While I do not have any major criticisms, I have to point out that the book does not give any voice to patients and does not address their role in the processes it describes. Where are the proverbial empowered patient-consumers? They may not be the typical users of PubliCare, but I imagine that HolyCare and GroupCare patients may try to shape medical decisions concerning their health. But, in defense of the book, its focus is on contradictions experienced by health care organizations and their employees. I do, however, have an issue, perhaps a bit frivolous, with the title. While Reich frames the book as a study of moral contradictions and refrains from favoring one hospital’s practices over the others or laying blame, the title, Selling Our Souls, is unexpectedly damning, suggesting that what follows will be a strong critique of commodification. I found the argument much more nuanced and multilayered than the title may suggest. In fact, Reich managed to humanize most if not all of his respondents, so that while the dilemmas are clearly apparent, none of them has any clear solutions in sight and the reader most of the time can be swayed by good arguments on both sides. For instance, while rationing surely sounds unappealing, rationalizing care across the population may be the only (and only fair) solution given the realities of resource scarcity. The alternative—making decisions about the use of scarce resources on a case-by-case basis—directly frames patients’ lives in economic terms and makes some patients’ lives worth more. The title also leaves open a question of who “we” are in this case and whose souls are in danger of being sold: patients’ or medical professionals’. Perhaps this was intended as double entendre; in any case, titles are often insisted upon by publishers, who are driven by market consideration much more than authors. So perhaps this is an appeal for not judging the book by its cover.

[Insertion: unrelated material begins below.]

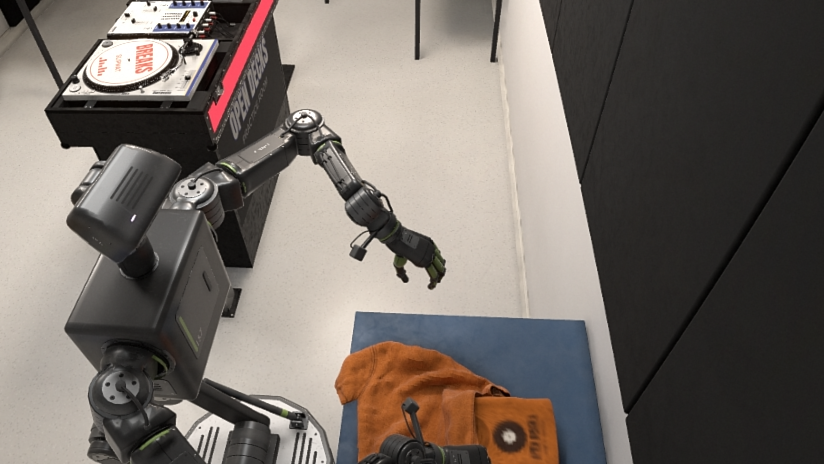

These minor musings aside, this excellent book is a must-read for anyone interested in contemporary healthcare debates, particularly the impact of market-based healthcare on doctors, patients, and communities. It is empirically rich and analytically rigorous and is written in engaging, accessible language. It is a true achievement of an astute observer of the ongoing transformation of the U.S. healthcare system.
The book would be a great addition to advanced undergraduate or graduate seminars in medical sociology, health and healthcare, qualitative sociology, or ethnography, as well as the more specialized courses on professions, medical settings, work, and organizations.